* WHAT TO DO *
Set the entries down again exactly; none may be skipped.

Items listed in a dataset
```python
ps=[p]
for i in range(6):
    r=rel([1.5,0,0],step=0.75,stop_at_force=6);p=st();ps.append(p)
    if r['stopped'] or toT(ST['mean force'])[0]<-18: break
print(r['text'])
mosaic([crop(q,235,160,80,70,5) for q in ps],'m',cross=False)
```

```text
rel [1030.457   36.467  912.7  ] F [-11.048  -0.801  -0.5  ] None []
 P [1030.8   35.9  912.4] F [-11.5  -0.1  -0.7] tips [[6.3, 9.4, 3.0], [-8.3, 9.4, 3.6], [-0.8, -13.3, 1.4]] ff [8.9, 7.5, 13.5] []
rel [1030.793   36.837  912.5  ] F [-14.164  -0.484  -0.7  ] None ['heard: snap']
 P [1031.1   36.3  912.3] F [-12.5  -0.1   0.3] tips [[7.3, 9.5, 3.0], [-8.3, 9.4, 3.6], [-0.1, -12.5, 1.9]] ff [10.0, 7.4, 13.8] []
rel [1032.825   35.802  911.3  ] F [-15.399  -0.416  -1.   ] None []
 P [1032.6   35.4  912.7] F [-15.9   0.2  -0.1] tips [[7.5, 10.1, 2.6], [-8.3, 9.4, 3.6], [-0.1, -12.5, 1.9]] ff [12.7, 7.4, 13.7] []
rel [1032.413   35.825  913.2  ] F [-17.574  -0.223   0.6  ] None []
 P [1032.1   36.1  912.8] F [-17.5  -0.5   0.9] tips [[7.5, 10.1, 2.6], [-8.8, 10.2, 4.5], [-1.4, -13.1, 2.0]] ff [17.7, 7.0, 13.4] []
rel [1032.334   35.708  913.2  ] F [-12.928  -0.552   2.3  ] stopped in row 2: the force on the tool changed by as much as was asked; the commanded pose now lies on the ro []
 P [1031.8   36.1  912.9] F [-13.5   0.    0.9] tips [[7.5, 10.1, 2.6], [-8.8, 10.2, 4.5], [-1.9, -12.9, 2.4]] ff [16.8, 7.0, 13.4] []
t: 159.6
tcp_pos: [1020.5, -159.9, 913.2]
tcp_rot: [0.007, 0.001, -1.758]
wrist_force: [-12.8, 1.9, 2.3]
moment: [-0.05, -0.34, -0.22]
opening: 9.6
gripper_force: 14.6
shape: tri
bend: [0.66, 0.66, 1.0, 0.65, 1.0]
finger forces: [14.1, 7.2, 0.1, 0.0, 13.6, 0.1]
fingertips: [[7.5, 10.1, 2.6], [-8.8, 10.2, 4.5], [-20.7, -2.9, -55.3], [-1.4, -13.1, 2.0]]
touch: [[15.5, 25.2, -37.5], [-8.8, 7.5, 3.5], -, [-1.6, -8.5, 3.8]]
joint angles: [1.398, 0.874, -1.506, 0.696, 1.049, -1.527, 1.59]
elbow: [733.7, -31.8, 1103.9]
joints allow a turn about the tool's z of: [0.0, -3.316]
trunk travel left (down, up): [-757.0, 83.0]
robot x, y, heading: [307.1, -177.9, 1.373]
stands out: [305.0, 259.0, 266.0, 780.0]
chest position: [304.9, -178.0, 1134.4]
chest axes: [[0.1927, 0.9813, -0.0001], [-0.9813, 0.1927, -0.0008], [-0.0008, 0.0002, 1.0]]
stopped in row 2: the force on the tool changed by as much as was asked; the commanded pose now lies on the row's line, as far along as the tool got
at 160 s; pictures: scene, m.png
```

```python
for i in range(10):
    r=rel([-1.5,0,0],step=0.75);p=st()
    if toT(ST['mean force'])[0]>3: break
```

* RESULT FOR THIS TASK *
```python
ps=[p]
for i in range(6):
    r=rel([1.5,0,0],step=0.75,stop_at_force=6);p=st();ps.append(p)
    if r['stopped'] or toT(ST['mean force'])[0]<-18: break
print(r['text'])
mosaic([crop(q,235,160,80,70,5) for q in ps],'m',cross=False)
```

```text
rel [1030.457   36.467  912.7  ] F [-11.048  -0.801  -0.5  ] None []
 P [1030.8   35.9  912.4] F [-11.5  -0.1  -0.7] tips [[6.3, 9.4, 3.0], [-8.3, 9.4, 3.6], [-0.8, -13.3, 1.4]] ff [8.9, 7.5, 13.5] []
rel [1030.793   36.837  912.5  ] F [-14.164  -0.484  -0.7  ] None ['heard: snap']
 P [1031.1   36.3  912.3] F [-12.5  -0.1   0.3] tips [[7.3, 9.5, 3.0], [-8.3, 9.4, 3.6], [-0.1, -12.5, 1.9]] ff [10.0, 7.4, 13.8] []
rel [1032.825   35.802  911.3  ] F [-15.399  -0.416  -1.   ] None []
 P [1032.6   35.4  912.7] F [-15.9   0.2  -0.1] tips [[7.5, 10.1, 2.6], [-8.3, 9.4, 3.6], [-0.1, -12.5, 1.9]] ff [12.7, 7.4, 13.7] []
rel [1032.413   35.825  913.2  ] F [-17.574  -0.223   0.6  ] None []
 P [1032.1   36.1  912.8] F [-17.5  -0.5   0.9] tips [[7.5, 10.1, 2.6], [-8.8, 10.2, 4.5], [-1.4, -13.1, 2.0]] ff [17.7, 7.0, 13.4] []
rel [1032.334   35.708  913.2  ] F [-12.928  -0.552   2.3  ] stopped in row 2: the force on the tool changed by as much as was asked; the commanded pose now lies on the ro []
 P [1031.8   36.1  912.9] F [-13.5   0.    0.9] tips [[7.5, 10.1, 2.6], [-8.8, 10.2, 4.5], [-1.9, -12.9, 2.4]] ff [16.8, 7.0, 13.4] []
t: 159.6
tcp_pos: [1020.5, -159.9, 913.2]
tcp_rot: [0.007, 0.001, -1.758]
wrist_force: [-12.8, 1.9, 2.3]
moment: [-0.05, -0.34, -0.22]
opening: 9.6
gripper_force: 14.6
shape: tri
bend: [0.66, 0.66, 1.0, 0.65, 1.0]
finger forces: [14.1, 7.2, 0.1, 0.0, 13.6, 0.1]
fingertips: [[7.5, 10.1, 2.6], [-8.8, 10.2, 4.5], [-20.7, -2.9, -55.3], [-1.4, -13.1, 2.0]]
touch: [[15.5, 25.2, -37.5], [-8.8, 7.5, 3.5], -, [-1.6, -8.5, 3.8]]
joint angles: [1.398, 0.874, -1.506, 0.696, 1.049, -1.527, 1.59]
elbow: [733.7, -31.8, 1103.9]
joints allow a turn about the tool's z of: [0.0, -3.316]
trunk travel left (down, up): [-757.0, 83.0]
robot x, y, heading: [307.1, -177.9, 1.373]
stands out: [305.0, 259.0, 266.0, 780.0]
chest position: [304.9, -178.0, 1134.4]
chest axes: [[0.1927, 0.9813, -0.0001], [-0.9813, 0.1927, -0.0008], [-0.0008, 0.0002, 1.0]]
stopped in row 2: the force on the tool changed by as much as was asked; the commanded pose now lies on the row's line, as far along as the tool got
at 160 s; pictures: scene, m.png
```

```python
for i in range(10):
    r=rel([-1.5,0,0],step=0.75);p=st()
    if toT(ST['mean force'])[0]>3: break
```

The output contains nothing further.